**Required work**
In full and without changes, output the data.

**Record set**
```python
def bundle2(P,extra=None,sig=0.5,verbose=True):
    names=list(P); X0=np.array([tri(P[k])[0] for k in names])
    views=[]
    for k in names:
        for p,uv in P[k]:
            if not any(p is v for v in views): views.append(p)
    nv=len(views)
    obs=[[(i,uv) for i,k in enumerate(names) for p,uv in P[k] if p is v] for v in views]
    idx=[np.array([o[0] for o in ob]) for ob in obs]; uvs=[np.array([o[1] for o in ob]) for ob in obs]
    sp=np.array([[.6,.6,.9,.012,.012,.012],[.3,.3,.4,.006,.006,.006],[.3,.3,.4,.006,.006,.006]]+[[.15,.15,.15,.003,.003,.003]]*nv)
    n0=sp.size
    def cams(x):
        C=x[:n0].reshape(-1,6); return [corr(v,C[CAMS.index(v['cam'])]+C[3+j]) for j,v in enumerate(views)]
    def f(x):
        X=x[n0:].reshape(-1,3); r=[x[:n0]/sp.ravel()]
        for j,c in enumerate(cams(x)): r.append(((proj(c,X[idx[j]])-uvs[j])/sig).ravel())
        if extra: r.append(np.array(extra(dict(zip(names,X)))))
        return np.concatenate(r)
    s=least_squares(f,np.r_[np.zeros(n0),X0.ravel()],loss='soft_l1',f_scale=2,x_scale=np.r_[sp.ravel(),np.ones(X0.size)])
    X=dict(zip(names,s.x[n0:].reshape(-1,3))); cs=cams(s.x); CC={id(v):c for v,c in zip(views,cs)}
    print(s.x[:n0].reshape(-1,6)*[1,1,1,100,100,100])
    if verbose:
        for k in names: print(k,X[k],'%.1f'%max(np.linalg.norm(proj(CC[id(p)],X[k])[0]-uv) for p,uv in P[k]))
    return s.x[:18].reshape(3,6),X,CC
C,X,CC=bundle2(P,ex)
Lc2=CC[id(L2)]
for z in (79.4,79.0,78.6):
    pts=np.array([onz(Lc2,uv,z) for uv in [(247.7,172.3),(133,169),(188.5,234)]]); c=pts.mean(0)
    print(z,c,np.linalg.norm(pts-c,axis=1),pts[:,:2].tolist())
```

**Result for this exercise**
```python
def bundle2(P,extra=None,sig=0.5,verbose=True):
    names=list(P); X0=np.array([tri(P[k])[0] for k in names])
    views=[]
    for k in names:
        for p,uv in P[k]:
            if not any(p is v for v in views): views.append(p)
    nv=len(views)
    obs=[[(i,uv) for i,k in enumerate(names) for p,uv in P[k] if p is v] for v in views]
    idx=[np.array([o[0] for o in ob]) for ob in obs]; uvs=[np.array([o[1] for o in ob]) for ob in obs]
    sp=np.array([[.6,.6,.9,.012,.012,.012],[.3,.3,.4,.006,.006,.006],[.3,.3,.4,.006,.006,.006]]+[[.15,.15,.15,.003,.003,.003]]*nv)
    n0=sp.size
    def cams(x):
        C=x[:n0].reshape(-1,6); return [corr(v,C[CAMS.index(v['cam'])]+C[3+j]) for j,v in enumerate(views)]
    def f(x):
        X=x[n0:].reshape(-1,3); r=[x[:n0]/sp.ravel()]
        for j,c in enumerate(cams(x)): r.append(((proj(c,X[idx[j]])-uvs[j])/sig).ravel())
        if extra: r.append(np.array(extra(dict(zip(names,X)))))
        return np.concatenate(r)
    s=least_squares(f,np.r_[np.zeros(n0),X0.ravel()],loss='soft_l1',f_scale=2,x_scale=np.r_[sp.ravel(),np.ones(X0.size)])
    X=dict(zip(names,s.x[n0:].reshape(-1,3))); cs=cams(s.x); CC={id(v):c for v,c in zip(views,cs)}
    print(s.x[:n0].reshape(-1,6)*[1,1,1,100,100,100])
    if verbose:
        for k in names: print(k,X[k],'%.1f'%max(np.linalg.norm(proj(CC[id(p)],X[k])[0]-uv) for p,uv in P[k]))
    return s.x[:18].reshape(3,6),X,CC
C,X,CC=bundle2(P,ex)
Lc2=CC[id(L2)]
for z in (79.4,79.0,78.6):
    pts=np.array([onz(Lc2,uv,z) for uv in [(247.7,172.3),(133,169),(188.5,234)]]); c=pts.mean(0)
    print(z,c,np.linalg.norm(pts-c,axis=1),pts[:,:2].tolist())
```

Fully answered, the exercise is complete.